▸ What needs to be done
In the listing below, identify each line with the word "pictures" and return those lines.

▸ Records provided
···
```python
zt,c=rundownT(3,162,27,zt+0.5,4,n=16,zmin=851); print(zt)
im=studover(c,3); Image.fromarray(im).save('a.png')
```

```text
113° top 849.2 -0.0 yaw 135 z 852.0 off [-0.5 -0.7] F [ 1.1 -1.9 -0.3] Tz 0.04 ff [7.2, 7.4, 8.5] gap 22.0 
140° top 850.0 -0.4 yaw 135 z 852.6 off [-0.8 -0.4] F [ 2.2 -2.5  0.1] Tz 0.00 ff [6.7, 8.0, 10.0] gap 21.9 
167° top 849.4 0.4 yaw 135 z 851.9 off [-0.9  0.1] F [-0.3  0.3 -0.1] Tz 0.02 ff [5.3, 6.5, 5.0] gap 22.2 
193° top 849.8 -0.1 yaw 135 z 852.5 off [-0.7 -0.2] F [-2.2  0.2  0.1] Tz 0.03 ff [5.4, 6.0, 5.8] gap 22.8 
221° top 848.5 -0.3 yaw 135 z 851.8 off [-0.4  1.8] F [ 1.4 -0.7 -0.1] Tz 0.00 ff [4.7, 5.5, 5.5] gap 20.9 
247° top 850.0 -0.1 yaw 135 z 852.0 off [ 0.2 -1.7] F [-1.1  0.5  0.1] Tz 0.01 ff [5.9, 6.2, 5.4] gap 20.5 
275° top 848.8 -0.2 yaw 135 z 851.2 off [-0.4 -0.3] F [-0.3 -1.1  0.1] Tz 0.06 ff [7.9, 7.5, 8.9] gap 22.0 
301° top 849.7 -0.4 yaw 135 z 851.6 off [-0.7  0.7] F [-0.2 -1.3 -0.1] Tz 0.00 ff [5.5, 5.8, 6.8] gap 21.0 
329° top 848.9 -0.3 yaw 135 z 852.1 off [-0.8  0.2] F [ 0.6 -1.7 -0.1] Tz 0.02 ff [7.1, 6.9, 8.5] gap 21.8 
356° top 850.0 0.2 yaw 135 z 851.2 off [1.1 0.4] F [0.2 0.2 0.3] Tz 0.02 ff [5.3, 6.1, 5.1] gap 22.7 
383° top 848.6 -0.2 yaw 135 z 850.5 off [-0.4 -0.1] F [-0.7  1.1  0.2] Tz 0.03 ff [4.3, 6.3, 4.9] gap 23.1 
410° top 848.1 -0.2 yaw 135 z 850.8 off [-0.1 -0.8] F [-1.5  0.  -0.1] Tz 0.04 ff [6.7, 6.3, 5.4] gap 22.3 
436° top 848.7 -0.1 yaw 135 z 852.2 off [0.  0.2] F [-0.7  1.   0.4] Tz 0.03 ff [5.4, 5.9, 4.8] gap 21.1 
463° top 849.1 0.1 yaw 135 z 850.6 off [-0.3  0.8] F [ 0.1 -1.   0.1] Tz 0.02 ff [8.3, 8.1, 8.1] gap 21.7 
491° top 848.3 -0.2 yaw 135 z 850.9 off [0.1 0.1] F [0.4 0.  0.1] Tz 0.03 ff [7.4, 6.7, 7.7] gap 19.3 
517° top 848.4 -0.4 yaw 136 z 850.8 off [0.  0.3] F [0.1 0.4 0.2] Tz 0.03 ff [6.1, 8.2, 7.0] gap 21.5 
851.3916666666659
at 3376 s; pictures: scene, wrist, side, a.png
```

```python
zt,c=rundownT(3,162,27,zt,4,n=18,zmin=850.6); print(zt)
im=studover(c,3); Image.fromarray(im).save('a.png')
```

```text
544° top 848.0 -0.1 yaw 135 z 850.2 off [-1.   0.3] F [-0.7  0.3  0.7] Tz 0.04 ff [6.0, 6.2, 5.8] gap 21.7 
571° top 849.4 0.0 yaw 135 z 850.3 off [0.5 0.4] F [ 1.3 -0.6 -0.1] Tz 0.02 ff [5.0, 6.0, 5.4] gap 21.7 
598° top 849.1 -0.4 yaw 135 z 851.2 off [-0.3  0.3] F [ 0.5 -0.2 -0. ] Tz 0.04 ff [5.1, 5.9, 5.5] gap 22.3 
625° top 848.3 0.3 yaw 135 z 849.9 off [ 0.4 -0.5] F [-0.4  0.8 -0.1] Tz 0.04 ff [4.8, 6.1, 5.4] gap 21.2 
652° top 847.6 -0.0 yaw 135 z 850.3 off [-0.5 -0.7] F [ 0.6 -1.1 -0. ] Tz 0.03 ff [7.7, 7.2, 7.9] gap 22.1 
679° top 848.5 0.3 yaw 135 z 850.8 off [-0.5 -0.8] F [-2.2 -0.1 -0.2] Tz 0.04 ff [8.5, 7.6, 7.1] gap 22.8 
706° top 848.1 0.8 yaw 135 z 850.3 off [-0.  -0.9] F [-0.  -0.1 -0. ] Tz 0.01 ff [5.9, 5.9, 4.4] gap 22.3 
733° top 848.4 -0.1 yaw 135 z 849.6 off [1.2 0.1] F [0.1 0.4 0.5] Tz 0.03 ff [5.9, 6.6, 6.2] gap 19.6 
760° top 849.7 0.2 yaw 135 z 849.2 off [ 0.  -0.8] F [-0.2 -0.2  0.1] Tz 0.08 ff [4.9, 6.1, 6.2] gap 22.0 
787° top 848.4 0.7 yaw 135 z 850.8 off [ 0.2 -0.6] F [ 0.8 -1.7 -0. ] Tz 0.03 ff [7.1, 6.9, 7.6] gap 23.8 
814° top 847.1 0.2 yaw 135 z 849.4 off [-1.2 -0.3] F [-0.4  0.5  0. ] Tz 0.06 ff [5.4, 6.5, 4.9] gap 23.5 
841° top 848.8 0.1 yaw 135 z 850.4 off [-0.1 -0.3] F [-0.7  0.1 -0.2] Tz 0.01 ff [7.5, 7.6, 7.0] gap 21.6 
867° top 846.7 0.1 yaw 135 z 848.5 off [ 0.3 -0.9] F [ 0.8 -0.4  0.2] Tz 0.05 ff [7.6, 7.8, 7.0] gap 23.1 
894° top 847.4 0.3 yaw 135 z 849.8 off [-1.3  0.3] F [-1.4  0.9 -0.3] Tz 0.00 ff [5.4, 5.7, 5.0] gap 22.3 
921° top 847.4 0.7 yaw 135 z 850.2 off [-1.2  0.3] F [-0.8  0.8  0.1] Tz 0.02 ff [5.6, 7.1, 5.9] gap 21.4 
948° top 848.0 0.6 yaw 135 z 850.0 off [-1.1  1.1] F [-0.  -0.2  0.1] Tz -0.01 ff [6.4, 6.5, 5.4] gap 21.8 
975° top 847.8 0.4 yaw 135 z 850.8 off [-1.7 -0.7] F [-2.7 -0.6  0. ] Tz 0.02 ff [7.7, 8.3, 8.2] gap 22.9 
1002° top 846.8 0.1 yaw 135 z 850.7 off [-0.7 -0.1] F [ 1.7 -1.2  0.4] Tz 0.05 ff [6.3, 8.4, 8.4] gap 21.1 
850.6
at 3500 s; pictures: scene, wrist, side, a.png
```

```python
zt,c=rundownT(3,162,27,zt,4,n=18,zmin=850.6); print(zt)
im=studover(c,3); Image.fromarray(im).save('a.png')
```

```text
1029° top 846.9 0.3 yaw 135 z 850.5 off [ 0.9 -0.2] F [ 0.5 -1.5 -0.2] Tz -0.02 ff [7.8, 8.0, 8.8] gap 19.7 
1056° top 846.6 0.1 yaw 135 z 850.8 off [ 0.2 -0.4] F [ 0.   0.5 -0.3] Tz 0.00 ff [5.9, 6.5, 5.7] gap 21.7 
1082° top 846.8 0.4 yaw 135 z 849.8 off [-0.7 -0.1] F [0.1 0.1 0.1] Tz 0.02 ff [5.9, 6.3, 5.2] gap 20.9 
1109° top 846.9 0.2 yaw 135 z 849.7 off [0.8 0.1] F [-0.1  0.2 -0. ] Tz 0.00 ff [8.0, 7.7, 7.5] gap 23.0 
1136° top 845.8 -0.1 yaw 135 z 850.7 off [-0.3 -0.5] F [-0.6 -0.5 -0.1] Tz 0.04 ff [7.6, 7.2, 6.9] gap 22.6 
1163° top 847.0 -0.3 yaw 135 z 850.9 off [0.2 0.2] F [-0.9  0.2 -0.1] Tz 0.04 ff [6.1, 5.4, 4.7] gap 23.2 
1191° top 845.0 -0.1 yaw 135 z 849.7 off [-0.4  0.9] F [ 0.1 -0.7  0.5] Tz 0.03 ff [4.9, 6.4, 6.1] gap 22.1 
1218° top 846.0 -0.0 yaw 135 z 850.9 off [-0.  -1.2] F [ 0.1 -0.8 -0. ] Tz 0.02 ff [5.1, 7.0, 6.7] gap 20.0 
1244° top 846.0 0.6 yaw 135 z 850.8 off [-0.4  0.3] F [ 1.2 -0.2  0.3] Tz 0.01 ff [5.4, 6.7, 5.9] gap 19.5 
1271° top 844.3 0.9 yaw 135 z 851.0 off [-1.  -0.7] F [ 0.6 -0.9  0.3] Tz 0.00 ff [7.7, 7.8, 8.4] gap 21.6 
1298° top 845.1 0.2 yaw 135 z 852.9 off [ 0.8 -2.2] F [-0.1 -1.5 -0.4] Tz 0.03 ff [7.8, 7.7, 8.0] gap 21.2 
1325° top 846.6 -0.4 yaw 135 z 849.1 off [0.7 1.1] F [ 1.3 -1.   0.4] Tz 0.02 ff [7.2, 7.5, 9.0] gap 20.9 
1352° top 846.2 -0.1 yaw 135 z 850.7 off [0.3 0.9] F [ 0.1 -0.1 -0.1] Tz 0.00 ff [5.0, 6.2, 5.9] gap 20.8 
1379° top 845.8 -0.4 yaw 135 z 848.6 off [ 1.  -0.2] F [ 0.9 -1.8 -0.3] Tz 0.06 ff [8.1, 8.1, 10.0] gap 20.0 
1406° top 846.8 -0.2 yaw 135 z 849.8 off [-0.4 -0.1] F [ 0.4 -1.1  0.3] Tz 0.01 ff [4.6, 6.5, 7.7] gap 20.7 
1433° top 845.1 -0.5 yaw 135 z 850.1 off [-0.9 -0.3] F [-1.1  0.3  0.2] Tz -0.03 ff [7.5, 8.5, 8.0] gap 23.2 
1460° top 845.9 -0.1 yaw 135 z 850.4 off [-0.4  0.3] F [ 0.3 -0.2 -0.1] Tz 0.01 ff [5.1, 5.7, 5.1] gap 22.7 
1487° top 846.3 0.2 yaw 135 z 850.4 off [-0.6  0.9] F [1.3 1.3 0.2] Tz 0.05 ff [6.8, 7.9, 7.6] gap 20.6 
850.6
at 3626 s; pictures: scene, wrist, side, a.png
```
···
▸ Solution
at 3376 s; pictures: scene, wrist, side, a.png
at 3500 s; pictures: scene, wrist, side, a.png
at 3626 s; pictures: scene, wrist, side, a.png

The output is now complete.